The following post was written by Kylie Hodges, originally posted on Impatient Optimists. It is part of a Blog Series leading to World Prematurity Day on November 17, discussing prematurity and highlighting the actions needed to prevent and reduce preterm birth, the leading cause of newborn deaths. Join us as we discover that everyone has a role to play.
On the way to the unit at the hospital where I gave birth, you pass the Neonatal Unit. On the door hangs a reclaimed old sign from the 1950s. It says “Premature Baby Unit.” There’s no doubt about what that locked door keeps hidden from view. Every time I walked down that corridor while pregnant, I said a prayer for those babies and those families watching and waiting for their preemies to grow, to get strong, and to come home.
In May 2009, at 26 weeks and 6 days into my pregnancy, I went to the hospital at 3 in the morning, fairly certain I was being a neurotic first time mother.
I had a headache and I felt revolting—there’s no other way to describe it. I was a bit concerned as my blood pressure had been fairly high at times during my pregnancy. The kind staff initially thought the same. They thought it was just a migraine, or maybe sinus pain, but they did some tests. Suddenly, about two hours after arriving, the room filled with very concerned looking doctors and nurses. I had rare rapid onset preeclampsia. I was very sick. A scan revealed my baby was in deep trouble. He was no longer receiving nutrition from me. He had stopped growing. He was tiny.
The decision was made to deliver my baby. His estimated weight was 800 grams, not even 2 pounds. My husband and I were terrified, but we stayed focused. I received steroids to help improve the baby’s lungs. I was given magnesium sulphate to prevent seizures. I was on a fluid drip. I was kept stable for 12 hours to help give the steroids time to work.
At 10 am my baby was delivered. The room was silent, everyone was very concerned. The baby was much smaller than estimated. Suddenly I heard a noise. I turned to my husband and said, “I’m sick of this; I’ve listened to labouring women all night, now I can hear babies crying.” There was a little pause, I could see eyes behind masks glistening, and my husband smiled and said, “That’s our baby.”
Joseph is the name we chose to give our baby; we had chosen the name ages ago; convinced we were having a boy. The name means “God will enlarge.” Joseph weighed 650 grams at birth, so we thought the name was very appropriate and it gave me hope that we had chosen that name so early. Perhaps it was a sign.
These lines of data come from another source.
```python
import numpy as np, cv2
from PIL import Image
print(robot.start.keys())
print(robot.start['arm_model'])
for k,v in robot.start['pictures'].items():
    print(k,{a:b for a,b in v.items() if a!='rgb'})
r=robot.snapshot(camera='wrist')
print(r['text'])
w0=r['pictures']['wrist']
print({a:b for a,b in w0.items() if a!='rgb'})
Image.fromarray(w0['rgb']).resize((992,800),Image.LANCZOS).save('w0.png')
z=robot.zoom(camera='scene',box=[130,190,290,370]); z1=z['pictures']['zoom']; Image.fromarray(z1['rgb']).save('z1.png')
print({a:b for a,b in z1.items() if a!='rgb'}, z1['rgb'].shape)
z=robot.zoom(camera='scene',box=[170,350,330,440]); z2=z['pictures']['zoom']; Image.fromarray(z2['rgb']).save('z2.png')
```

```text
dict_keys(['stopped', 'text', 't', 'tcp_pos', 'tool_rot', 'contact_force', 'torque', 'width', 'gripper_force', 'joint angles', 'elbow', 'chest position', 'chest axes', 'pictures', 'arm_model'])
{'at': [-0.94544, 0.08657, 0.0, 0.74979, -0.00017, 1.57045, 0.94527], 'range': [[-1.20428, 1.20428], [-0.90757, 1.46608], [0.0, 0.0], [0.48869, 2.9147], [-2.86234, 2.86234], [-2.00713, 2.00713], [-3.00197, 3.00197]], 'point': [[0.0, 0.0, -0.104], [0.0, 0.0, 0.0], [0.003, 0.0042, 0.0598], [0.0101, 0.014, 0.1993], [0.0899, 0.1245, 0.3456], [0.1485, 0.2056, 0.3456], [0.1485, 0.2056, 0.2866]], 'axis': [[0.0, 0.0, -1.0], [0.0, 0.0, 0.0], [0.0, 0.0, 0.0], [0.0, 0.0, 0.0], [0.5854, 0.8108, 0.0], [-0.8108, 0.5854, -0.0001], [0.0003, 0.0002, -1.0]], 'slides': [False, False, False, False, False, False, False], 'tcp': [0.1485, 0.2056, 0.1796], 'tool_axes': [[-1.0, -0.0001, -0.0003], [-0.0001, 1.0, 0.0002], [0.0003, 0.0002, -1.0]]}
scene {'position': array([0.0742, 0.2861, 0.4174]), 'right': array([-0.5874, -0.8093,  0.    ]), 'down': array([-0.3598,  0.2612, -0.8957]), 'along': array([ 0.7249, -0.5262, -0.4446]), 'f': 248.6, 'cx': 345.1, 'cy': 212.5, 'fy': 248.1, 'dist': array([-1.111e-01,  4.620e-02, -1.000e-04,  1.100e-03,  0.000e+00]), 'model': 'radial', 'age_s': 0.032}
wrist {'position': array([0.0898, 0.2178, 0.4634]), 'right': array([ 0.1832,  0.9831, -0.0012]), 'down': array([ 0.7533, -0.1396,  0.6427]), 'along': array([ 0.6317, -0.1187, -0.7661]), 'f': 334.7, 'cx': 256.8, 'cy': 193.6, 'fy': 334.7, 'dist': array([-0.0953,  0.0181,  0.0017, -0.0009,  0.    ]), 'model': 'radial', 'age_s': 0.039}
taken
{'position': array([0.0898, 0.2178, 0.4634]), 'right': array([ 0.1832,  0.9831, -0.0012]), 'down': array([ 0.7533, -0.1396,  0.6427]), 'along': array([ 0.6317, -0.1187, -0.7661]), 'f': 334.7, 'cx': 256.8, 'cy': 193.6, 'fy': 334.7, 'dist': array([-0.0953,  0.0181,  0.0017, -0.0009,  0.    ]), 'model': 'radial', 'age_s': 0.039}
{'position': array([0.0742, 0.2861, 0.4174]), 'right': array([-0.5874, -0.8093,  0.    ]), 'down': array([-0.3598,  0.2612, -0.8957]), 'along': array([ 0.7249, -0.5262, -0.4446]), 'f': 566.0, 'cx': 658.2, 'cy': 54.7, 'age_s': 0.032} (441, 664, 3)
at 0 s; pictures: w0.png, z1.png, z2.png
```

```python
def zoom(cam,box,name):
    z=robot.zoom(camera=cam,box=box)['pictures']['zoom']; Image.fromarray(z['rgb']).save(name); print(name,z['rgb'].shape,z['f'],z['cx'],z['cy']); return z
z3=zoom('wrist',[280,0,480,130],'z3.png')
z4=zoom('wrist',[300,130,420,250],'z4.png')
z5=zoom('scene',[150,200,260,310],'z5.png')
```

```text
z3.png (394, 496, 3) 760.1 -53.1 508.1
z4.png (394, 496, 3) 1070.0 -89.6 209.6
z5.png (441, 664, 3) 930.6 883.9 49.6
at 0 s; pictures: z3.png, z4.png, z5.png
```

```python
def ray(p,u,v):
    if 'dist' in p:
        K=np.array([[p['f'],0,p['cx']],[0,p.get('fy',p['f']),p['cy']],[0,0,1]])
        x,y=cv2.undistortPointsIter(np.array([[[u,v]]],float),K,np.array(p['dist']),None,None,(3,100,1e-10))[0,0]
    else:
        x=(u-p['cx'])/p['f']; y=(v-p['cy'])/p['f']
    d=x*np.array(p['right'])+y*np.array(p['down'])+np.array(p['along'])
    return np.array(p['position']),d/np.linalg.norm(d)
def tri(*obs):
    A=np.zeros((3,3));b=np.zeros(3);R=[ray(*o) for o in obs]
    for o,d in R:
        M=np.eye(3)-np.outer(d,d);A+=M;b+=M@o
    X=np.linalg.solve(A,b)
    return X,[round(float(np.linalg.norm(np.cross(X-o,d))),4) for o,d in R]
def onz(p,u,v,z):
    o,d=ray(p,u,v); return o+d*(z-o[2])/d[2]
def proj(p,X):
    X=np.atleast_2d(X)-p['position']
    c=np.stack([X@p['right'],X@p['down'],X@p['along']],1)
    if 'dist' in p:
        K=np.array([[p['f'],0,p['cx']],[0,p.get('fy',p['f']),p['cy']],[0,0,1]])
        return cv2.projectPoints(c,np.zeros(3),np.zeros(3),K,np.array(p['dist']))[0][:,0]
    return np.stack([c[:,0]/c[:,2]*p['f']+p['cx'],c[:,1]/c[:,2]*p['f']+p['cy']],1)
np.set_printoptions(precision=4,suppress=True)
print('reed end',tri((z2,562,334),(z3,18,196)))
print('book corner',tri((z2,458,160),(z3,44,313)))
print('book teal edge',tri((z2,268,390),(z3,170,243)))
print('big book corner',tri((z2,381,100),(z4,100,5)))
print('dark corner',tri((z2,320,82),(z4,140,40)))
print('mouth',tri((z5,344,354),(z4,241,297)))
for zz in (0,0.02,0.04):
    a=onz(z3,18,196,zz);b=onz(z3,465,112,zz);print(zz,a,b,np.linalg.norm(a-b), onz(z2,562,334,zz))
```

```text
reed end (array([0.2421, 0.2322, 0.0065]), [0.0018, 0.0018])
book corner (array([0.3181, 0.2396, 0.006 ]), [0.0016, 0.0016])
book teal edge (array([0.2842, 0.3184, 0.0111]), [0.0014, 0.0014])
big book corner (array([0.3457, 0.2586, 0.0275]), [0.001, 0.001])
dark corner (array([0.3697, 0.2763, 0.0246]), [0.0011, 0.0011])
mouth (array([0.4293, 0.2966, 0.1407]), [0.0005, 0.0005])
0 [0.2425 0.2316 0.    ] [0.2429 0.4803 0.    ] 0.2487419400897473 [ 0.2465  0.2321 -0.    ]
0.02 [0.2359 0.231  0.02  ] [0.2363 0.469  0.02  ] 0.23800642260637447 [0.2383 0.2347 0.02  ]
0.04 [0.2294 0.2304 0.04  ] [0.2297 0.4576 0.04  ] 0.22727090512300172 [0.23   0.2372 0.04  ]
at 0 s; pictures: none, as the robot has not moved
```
One of the doctors who delivered him was a great big Ghanaian chap who held my hand afterwards and said, “Joseph is a warrior name in my village. You have picked a good one, and he will be strong.”
Finally, later that day, I saw Joseph. Nothing can prepare you for seeing such a small baby. He was tiny. His skin was transparent. I could see his veins. He kicked at times, and I could still feel them inside, it was so strange. Unlike a lot of mums of very premature babies, I bonded straight away. It was us against the world, and he had the fight of his life on his hands.
With preemies, a lot of things can go wrong. They are not ready for the world, and a lot of development still has to occur. It’s a difficult balance for staff on the unit to balance the needs of the parents with the needs of these tiny babies. I felt separated from Joseph; I couldn’t hold him. I had to express my breast milk with a pump. It all felt very unnatural and scary.
But Joseph slowly made a full recovery. He spent 76 days in the neonatal unit before coming home with us.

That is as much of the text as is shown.